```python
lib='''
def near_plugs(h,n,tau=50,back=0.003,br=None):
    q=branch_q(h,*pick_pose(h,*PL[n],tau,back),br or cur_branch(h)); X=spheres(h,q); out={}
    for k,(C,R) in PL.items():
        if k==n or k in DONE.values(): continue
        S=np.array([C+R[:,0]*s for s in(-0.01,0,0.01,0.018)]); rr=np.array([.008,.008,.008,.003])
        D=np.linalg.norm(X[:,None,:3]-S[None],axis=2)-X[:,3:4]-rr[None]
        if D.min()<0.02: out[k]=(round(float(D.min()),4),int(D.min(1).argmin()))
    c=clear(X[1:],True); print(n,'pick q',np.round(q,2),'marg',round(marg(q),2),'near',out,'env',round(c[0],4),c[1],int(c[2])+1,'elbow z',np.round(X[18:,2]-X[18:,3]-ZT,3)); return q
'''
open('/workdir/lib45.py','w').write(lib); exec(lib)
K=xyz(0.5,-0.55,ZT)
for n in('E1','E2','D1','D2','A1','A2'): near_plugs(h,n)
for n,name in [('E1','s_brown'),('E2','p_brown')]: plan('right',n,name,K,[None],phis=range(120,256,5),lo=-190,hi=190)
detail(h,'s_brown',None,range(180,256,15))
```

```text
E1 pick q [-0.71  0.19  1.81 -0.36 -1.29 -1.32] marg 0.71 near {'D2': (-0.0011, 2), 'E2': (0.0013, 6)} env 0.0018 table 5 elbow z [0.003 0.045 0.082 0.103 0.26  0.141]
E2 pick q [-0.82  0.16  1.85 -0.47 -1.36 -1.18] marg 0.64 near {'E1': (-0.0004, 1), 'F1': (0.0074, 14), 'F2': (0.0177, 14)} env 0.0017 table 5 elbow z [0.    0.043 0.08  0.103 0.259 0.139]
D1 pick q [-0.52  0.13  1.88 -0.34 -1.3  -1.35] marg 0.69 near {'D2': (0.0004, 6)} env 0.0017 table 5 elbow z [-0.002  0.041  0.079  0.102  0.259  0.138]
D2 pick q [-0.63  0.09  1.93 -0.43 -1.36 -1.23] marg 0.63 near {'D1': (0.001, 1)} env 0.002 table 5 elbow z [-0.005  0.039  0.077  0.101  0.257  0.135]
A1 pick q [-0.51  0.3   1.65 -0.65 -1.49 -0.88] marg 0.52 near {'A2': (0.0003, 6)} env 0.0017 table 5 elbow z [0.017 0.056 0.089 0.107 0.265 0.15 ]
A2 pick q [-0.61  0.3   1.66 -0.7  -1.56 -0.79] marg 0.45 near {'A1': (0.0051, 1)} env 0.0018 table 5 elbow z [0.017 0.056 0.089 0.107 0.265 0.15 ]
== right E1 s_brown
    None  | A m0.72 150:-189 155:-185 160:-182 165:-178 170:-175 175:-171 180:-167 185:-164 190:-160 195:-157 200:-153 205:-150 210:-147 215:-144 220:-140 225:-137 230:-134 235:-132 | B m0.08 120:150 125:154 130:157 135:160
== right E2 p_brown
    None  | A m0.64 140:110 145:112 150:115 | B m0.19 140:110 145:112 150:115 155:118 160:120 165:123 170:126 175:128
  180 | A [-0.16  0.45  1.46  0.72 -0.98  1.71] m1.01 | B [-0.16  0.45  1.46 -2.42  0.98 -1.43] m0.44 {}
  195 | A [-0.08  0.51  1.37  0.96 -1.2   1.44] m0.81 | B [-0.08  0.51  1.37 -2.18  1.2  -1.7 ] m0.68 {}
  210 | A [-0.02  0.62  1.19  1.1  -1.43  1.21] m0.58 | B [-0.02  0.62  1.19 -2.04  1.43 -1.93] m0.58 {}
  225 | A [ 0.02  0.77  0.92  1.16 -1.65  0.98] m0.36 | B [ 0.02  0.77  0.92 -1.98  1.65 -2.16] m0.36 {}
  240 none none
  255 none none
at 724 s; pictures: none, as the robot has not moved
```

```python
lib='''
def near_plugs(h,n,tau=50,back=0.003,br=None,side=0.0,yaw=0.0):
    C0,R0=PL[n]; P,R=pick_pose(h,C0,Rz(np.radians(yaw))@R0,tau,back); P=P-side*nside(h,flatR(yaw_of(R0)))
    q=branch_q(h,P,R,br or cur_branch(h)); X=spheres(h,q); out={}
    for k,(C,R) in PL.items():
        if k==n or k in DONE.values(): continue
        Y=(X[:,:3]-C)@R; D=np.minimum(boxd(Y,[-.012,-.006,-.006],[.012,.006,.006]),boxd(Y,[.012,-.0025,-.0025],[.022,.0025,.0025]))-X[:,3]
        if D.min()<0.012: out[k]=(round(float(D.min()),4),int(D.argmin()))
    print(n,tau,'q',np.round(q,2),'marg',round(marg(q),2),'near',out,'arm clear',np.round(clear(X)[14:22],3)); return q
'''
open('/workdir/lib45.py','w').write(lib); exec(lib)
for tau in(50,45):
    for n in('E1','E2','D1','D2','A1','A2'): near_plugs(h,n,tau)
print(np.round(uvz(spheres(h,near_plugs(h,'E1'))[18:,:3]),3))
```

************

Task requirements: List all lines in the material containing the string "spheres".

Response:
    q=branch_q(h,*pick_pose(h,*PL[n],tau,back),br or cur_branch(h)); X=spheres(h,q); out={}
    q=branch_q(h,P,R,br or cur_branch(h)); X=spheres(h,q); out={}
print(np.round(uvz(spheres(h,near_plugs(h,'E1'))[18:,:3]),3))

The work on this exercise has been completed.